Disclaimer
The following is a review of a presentation given at FLOSSUK Spring DevOps Conference. The event was held at Mary Ward House in London between 15th-17th March 2016. Although this is a description of a presentation with some dissection of what was discussed it is not a verbatim account and will contain personal impressions and interpretation. The content therefore does not reflect the quality of the original presentation and should be considered a review and personal opinion.
This is one of a series of reviews of the talks I saw at the event.
Introduction
Dawn has spent a number of years working across the broad spectrum of software development organisations in the United States and beyond, she gave a very personal account of how to have an open source career and life. Her earlier career was working with manufacturers, since they do not see software as anything but a sunk cost, it isn’t their income they are averse to spending large sums. It is for this reason that there is a generous uptake of open source in the manufacturing industries.
Dawn during her presentation
This is where Dawn first encountered OS and she quickly became fascinated by how the communities worked and in particular how they came to evolve such complex software projects.
A Career in Open Source
Dawn covered three main areas in her talk as well as highlighting many of the people she had worked with across various communities. She spoke on:
- Why have a career in Open Source?
- How to make it happen.
- Time Management - and how to avoid burnout.

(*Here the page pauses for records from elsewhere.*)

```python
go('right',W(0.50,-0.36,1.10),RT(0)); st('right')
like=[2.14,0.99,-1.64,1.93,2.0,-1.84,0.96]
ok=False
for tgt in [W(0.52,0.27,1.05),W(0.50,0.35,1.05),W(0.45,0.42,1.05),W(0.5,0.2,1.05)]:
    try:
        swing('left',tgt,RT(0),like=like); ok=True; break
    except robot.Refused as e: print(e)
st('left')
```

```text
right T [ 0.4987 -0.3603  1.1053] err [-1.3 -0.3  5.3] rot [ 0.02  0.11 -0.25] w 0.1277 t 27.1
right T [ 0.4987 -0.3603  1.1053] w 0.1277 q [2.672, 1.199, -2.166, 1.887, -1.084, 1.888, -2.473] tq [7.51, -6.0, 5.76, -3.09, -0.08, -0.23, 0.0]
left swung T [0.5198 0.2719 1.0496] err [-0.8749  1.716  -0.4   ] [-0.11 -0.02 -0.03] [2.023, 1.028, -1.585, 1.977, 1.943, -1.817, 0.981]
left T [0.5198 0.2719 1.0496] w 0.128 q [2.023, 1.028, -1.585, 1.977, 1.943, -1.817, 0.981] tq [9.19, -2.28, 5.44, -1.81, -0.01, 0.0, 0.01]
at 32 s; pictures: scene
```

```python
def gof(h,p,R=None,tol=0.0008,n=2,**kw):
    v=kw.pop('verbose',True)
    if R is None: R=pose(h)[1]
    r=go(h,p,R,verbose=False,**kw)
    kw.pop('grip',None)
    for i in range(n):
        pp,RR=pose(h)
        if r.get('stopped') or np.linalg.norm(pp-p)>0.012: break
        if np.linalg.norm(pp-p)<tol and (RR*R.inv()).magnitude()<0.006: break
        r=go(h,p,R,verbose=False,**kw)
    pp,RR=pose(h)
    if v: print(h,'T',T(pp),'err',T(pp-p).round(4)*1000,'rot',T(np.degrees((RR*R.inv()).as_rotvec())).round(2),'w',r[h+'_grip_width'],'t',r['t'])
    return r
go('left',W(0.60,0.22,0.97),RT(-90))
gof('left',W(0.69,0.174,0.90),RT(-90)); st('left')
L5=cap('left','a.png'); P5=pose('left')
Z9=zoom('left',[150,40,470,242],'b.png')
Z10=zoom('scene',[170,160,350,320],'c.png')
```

This very personal lists of reasons has echoes for me personally as it could have been a list I wrote myself. Dawn managed to summarise quite distinctly the reasons to be involved with communities. Splitting them into the three sections made them easier to absorb and relate to.
Why?
- Meet people from all over the world
- Meet them in different groups - the same people often belong to more than one community
- Travel - attend conferences and work with different companies of people
- Open Source feels like you can talk more freely and companies seem to enjoy being known for their use of free software - a badge of pride
- Open Source gives you more personal visibility
- Open Source shows your talents and work
- Free as in freedom
- Innovative
- Cooperative
- Interesting
- You get to have fun even with those people who are your competitors
How
- Start a new project - it should always be something that you need, not what you think others will want
- Build a project
- Build a company - Hard and rewarding
- Participate
- Learn new skills
- become known
- Open Source projects need people with lots of skills
- Work for an open source company
- Bring open source software into your current job
- Write and speak about open source
- Try consulting on the open source skills you have
- Companies need help to implement
- Companies can use open source contributors
- Documentation - the best route into any new project and the most common forst step
- Be Nice
- Be nice with people, not everyone has your abilities
- Improves your job chances - you never know where you may end up working
- Networking, keep in touch with people
- Makes for more interesting conversations
Time Management
- Prioritise
- everything seems urgent
- Most things will wait
- Delegate
- Wait, give other people time to contribute in conversations
- Don’t set a false expectation of what you can do
- Step back every now and again and recuperate
- Document processes and procedures
- Helps with delegation
- Builds FAQs
- Write common answers down
- Take time off for hobbies or a vacation
- Do something fun each day
Dawn’s talk was sensible, empathetic and thoughtful. It was clear that she had found a good balance in both her life, her career and her open source participation which was healthy for her.